Macar asıllı İngiliz romancı Arthur Koestler Gün Ortasında Karanlık'ta Stalin diktası altındaki 1930'lar Sovyetleri'ni anlatıyor. Ülke ve kişi adı vermeden, belirli bir dönem anmadan, burada
yaşanan siyasi çalkantıyı ele alıyor.
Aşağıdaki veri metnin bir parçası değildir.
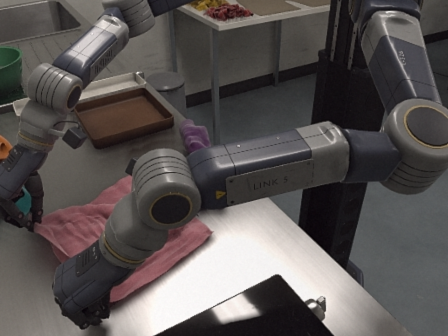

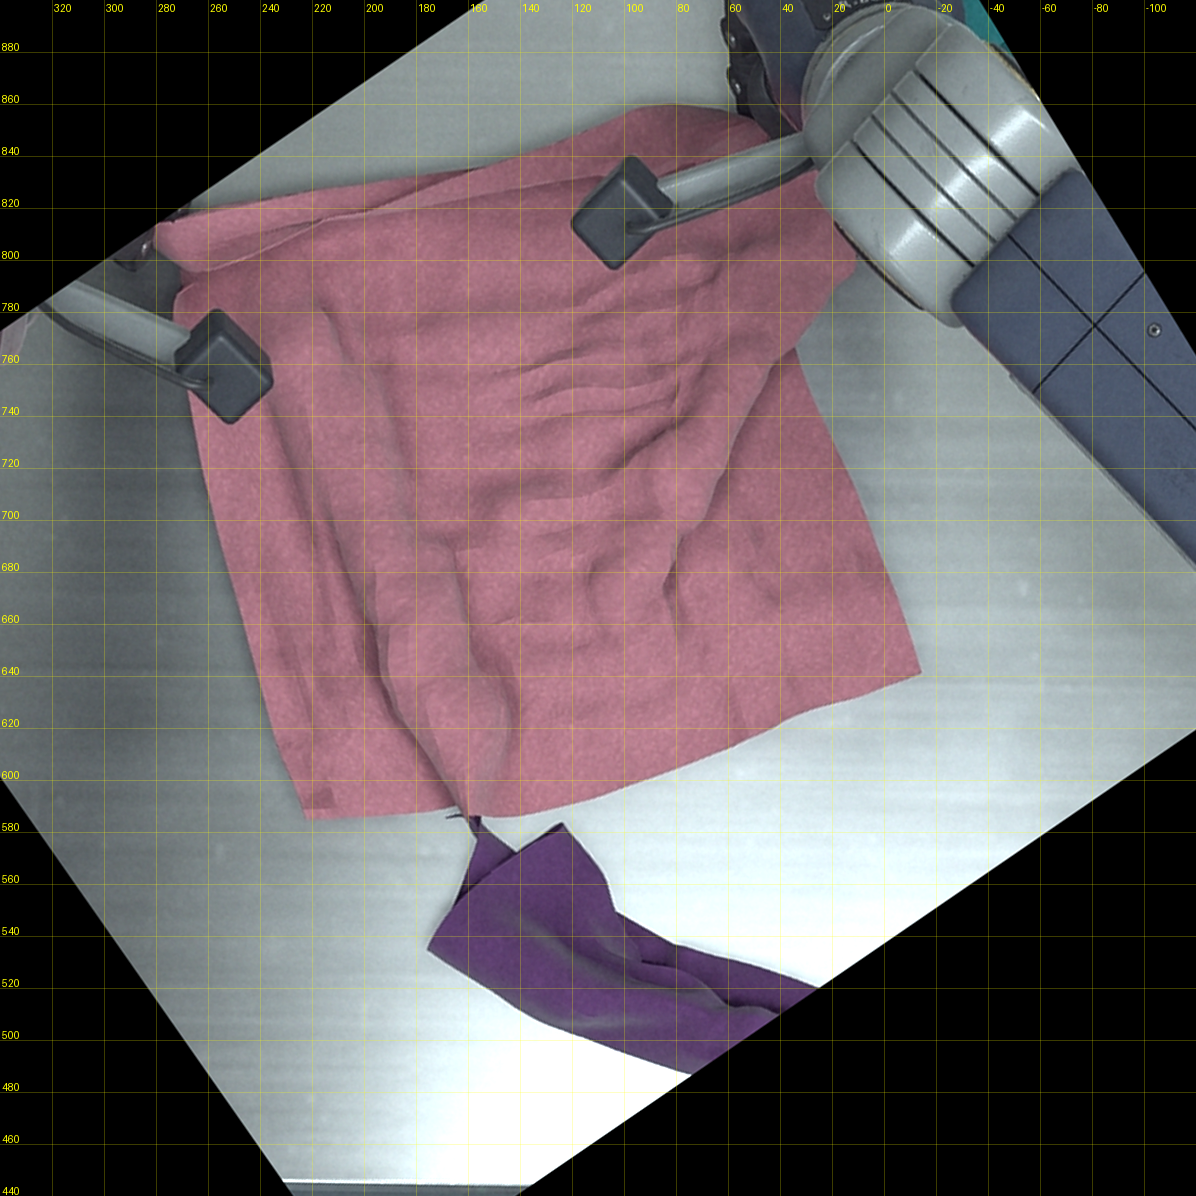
Koestler, kahramanı Rubashov aracılığıyla iktidar-yetki ilişkisini sorgularken, öznel iyi aynı zamanda nesnel iyi de olabilir mi ve kişi, insanlık
adına başkalarına kendi doğrularını dayatabilir mi gibi sorulara cevap arıyor. İspanya İç Savaşı sırasındaki mahkûmiyetinden ve hapishane anılarından yola çıkarak yazdığı bu romanda, yazar
hapishane koğuşlarını, tecrit hücrelerini, sorgu odalarını canlı bir anlatımla aktarıyor.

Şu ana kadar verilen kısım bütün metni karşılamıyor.